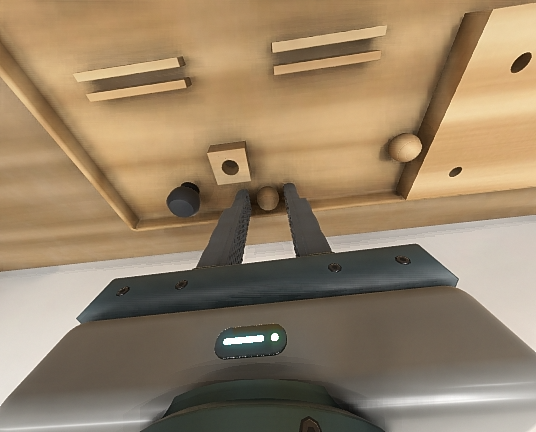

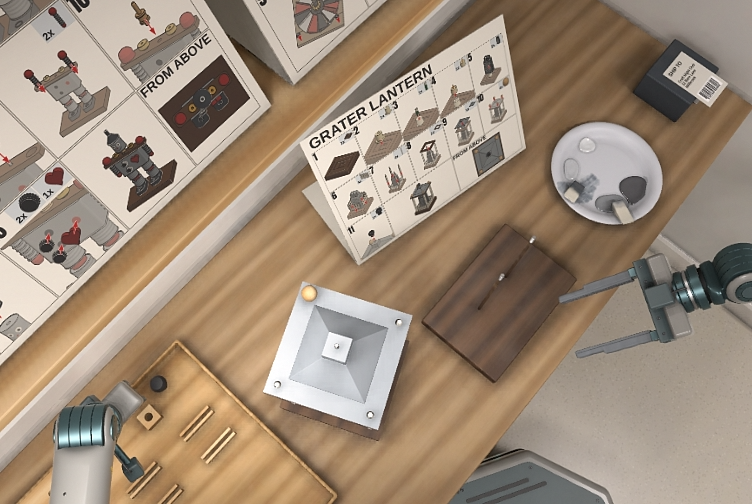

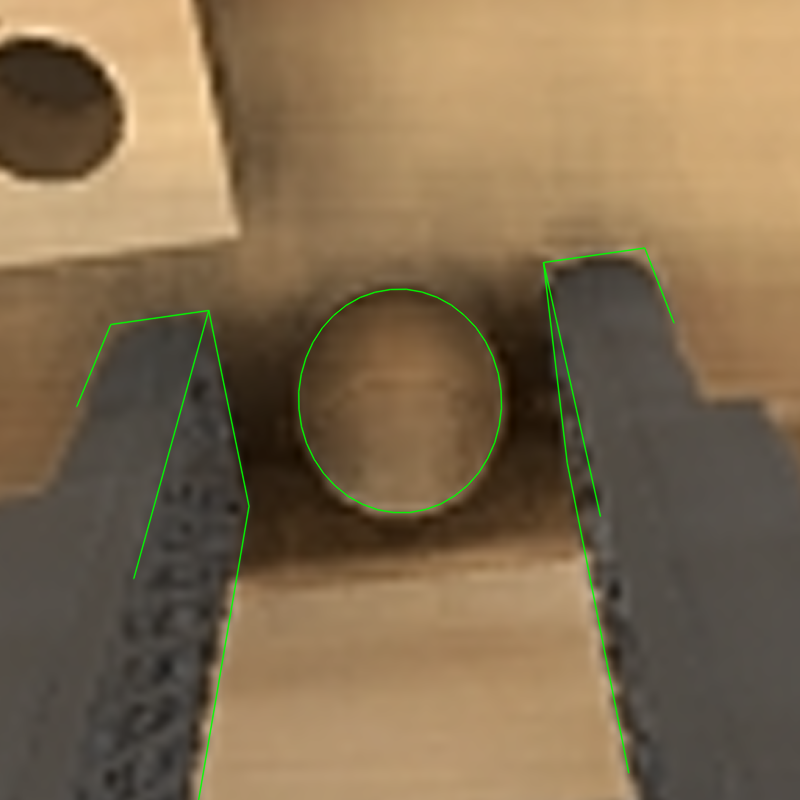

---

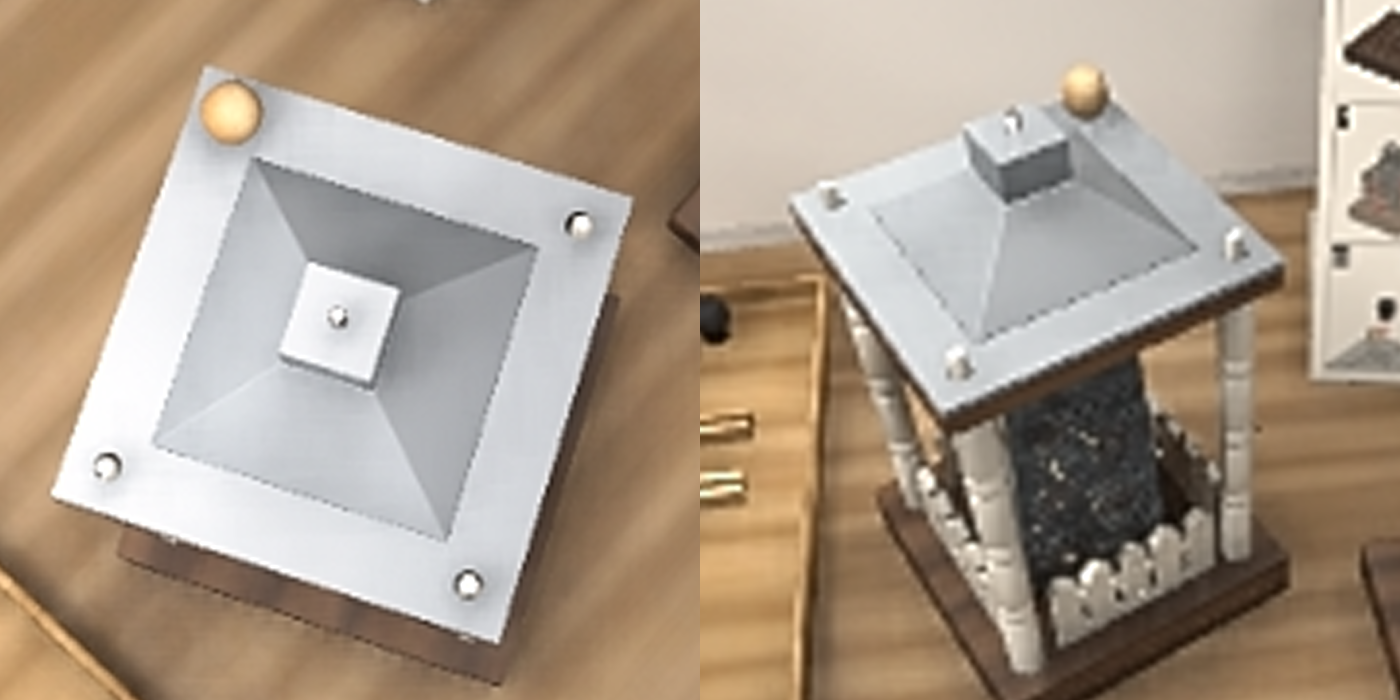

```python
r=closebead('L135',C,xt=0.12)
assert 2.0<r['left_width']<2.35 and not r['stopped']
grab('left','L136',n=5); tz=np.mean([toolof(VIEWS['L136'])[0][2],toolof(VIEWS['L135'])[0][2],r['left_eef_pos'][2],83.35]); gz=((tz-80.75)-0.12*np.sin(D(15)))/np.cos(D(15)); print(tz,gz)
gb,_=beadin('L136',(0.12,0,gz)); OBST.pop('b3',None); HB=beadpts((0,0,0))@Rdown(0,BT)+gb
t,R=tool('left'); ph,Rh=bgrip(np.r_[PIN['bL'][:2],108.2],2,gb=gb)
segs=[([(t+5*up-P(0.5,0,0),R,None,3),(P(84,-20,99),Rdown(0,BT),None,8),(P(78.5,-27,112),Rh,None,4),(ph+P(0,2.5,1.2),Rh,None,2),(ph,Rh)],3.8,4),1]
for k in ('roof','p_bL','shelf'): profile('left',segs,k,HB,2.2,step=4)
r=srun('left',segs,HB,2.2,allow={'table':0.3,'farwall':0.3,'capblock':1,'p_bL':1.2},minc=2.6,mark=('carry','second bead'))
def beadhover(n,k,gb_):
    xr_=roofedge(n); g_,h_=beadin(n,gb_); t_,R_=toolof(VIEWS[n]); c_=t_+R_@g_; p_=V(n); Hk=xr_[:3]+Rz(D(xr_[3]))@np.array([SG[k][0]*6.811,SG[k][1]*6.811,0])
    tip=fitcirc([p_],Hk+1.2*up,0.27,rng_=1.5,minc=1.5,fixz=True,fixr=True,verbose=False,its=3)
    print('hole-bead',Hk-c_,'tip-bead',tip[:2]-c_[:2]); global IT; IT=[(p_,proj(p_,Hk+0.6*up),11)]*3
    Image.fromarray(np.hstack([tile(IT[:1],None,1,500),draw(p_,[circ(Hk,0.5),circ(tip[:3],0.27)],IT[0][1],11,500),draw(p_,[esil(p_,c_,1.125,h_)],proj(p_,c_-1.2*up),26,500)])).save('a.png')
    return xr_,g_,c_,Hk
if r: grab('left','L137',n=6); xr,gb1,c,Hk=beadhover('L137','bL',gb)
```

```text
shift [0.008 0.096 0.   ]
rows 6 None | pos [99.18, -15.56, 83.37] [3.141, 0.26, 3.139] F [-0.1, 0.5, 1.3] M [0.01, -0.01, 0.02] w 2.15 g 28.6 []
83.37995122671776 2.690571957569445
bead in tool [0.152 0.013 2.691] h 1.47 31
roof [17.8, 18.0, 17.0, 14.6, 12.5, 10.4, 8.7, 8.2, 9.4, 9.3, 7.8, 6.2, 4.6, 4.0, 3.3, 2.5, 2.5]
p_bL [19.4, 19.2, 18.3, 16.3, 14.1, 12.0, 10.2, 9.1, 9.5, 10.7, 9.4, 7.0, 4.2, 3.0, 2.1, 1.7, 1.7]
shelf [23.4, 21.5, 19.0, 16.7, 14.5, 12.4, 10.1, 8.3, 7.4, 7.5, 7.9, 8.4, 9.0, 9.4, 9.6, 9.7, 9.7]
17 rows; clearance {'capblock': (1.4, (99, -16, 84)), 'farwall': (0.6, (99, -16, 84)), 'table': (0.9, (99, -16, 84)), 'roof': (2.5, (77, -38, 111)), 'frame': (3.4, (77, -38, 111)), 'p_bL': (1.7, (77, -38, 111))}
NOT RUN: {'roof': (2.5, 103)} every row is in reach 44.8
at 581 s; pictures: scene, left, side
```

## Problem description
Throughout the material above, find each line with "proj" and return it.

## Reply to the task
    print('hole-bead',Hk-c_,'tip-bead',tip[:2]-c_[:2]); global IT; IT=[(p_,proj(p_,Hk+0.6*up),11)]*3
    Image.fromarray(np.hstack([tile(IT[:1],None,1,500),draw(p_,[circ(Hk,0.5),circ(tip[:3],0.27)],IT[0][1],11,500),draw(p_,[esil(p_,c_,1.125,h_)],proj(p_,c_-1.2*up),26,500)])).save('a.png')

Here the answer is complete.